С этими словами он повернулся и побежал наверх. Остановить его я даже не пыталась, ибо понимала, какие чувства им владеют; что же до тех чувств, какие испытывала я, слушая его рассказ, то передать их невозможно. С минуту я, ошеломленная и удивленная — радостно удивленная, — неподвижно стояла на месте; впрочем, чтобы ощутить истинную радость от происшедшего, надо было успокоиться и все взвесить.

Спустя десять минут в гостиную вошла леди Сьюзен. Естественно, я полагала, что они с Реджинальдом поссорились, и взглянула на нее с тревожным любопытством, пытаясь отыскать на ее лице подтверждение своей догадки.
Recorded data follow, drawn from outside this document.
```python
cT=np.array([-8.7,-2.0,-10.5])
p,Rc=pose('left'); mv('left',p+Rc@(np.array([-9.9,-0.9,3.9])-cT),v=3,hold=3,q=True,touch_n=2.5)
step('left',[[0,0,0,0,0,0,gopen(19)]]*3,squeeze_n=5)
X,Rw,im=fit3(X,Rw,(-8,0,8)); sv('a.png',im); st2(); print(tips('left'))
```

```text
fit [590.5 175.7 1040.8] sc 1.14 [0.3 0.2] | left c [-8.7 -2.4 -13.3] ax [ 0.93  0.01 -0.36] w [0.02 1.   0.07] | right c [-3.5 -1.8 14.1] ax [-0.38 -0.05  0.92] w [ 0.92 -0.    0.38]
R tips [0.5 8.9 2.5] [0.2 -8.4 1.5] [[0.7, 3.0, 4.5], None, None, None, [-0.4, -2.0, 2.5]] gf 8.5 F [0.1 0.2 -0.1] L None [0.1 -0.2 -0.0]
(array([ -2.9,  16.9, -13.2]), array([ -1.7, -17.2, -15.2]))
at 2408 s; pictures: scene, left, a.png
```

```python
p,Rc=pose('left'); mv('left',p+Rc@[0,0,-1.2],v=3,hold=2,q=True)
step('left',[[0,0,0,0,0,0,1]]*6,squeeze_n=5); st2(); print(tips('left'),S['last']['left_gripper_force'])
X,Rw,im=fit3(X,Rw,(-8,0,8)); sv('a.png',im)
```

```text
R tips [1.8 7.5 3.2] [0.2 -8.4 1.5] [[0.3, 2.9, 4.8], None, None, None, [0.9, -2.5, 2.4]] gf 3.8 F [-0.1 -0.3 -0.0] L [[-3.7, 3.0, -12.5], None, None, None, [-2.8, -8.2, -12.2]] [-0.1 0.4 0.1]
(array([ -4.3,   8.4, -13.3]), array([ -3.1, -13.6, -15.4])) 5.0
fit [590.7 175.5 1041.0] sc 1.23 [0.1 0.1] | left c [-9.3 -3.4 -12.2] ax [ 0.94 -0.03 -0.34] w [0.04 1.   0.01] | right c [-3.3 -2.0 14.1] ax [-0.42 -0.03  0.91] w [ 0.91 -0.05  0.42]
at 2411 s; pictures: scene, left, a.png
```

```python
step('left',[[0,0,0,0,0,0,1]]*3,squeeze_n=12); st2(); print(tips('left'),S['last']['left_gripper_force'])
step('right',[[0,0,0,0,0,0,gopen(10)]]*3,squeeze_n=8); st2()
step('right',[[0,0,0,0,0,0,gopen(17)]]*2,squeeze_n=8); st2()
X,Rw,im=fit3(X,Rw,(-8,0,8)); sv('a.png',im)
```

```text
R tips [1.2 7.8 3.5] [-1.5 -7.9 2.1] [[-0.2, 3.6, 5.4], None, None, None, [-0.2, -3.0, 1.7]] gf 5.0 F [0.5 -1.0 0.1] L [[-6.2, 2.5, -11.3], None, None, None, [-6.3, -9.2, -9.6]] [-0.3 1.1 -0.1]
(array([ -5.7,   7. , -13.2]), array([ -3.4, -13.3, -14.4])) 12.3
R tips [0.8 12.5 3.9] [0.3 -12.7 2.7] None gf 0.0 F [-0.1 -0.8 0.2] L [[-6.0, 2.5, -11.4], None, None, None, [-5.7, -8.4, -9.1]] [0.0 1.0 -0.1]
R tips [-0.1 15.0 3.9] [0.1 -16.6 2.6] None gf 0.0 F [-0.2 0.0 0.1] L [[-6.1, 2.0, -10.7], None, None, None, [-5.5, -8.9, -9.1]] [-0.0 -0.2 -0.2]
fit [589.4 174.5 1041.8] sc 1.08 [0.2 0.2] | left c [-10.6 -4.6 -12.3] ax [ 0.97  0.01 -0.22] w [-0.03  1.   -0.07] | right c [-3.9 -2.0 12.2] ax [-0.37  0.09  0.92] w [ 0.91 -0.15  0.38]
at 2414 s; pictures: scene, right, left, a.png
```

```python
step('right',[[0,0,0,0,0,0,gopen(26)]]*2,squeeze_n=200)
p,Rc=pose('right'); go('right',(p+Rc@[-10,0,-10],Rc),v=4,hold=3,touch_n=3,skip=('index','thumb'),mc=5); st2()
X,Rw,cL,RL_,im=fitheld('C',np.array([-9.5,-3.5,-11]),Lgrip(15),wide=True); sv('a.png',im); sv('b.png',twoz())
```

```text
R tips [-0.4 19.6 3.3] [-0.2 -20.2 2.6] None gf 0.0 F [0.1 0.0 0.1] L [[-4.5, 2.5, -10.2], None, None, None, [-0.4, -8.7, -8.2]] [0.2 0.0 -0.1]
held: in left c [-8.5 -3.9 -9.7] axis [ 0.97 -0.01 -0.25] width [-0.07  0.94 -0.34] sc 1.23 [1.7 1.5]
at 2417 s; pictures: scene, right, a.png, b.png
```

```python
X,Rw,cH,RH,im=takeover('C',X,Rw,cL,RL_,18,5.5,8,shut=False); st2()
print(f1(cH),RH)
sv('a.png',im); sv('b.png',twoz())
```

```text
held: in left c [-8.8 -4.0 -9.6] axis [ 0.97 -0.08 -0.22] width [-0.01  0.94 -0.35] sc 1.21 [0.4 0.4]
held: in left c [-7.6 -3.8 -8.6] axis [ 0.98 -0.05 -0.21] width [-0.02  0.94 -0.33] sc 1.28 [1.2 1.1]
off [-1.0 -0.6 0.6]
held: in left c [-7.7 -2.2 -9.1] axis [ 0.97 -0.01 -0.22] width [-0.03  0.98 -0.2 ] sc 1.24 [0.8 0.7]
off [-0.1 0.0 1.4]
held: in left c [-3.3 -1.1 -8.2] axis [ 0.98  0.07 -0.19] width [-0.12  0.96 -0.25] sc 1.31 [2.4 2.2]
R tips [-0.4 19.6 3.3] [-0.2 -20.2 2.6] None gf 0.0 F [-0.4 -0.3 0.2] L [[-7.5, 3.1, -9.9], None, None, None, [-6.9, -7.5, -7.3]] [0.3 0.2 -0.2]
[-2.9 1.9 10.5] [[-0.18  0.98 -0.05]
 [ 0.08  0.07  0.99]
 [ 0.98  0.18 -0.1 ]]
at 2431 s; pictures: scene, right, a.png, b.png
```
Однако вид у этой непревзойденной обманщицы был совершенно невозмутимый. Поговорив со мной на какие-то несущественные темы, она словно невзначай обронила: «Я узнала от Уилсона, что мистер де Курси с нами расстается. Он и в самом деле сегодня покидает Черчилл?» Я ответила утвердительно. «Странно, еще вчера вечером он об этом и словом не обмолвился, — заметила она, смеясь. — Да и сегодня утром за завтраком тоже. Возможно, он и сам об этом еще ничего не знал. Молодые люди ведь часто принимают скоропалительные решения, которым, впрочем, далеко не всегда следуют. Не удивлюсь, если в последнюю минуту он передумает и никуда не поедет».

Вскоре после этого она вышла из комнаты. Хочется надеяться, дорогая матушка, что у нас нет оснований бояться, что Реджинальд и в самом деле передумает, — история зашла слишком далеко. Вероятно, они действительно поссорились, и, скорее всего, из-за Фредерики. Невозмутимость леди Сьюзен меня поражает. Представляю, какую радость Вы испытаете, вновь увидев своего сына — по-прежнему достойным Вашей любви, по-прежнему способным доставлять своим родителям счастье!

Надеюсь, что в своем следующем письме я буду иметь возможность сообщить Вам, что сэр Джеймс уехал, леди Сьюзен потерпела поражение и у Фредерики спокойно на душе. Конечно, еще очень многое предстоит сделать, но все непременно устроится. Очень хочется поскорей узнать, чем все-таки вызван его внезапный отъезд. Кончаю тем же, с чего начала, — искренними поздравлениями.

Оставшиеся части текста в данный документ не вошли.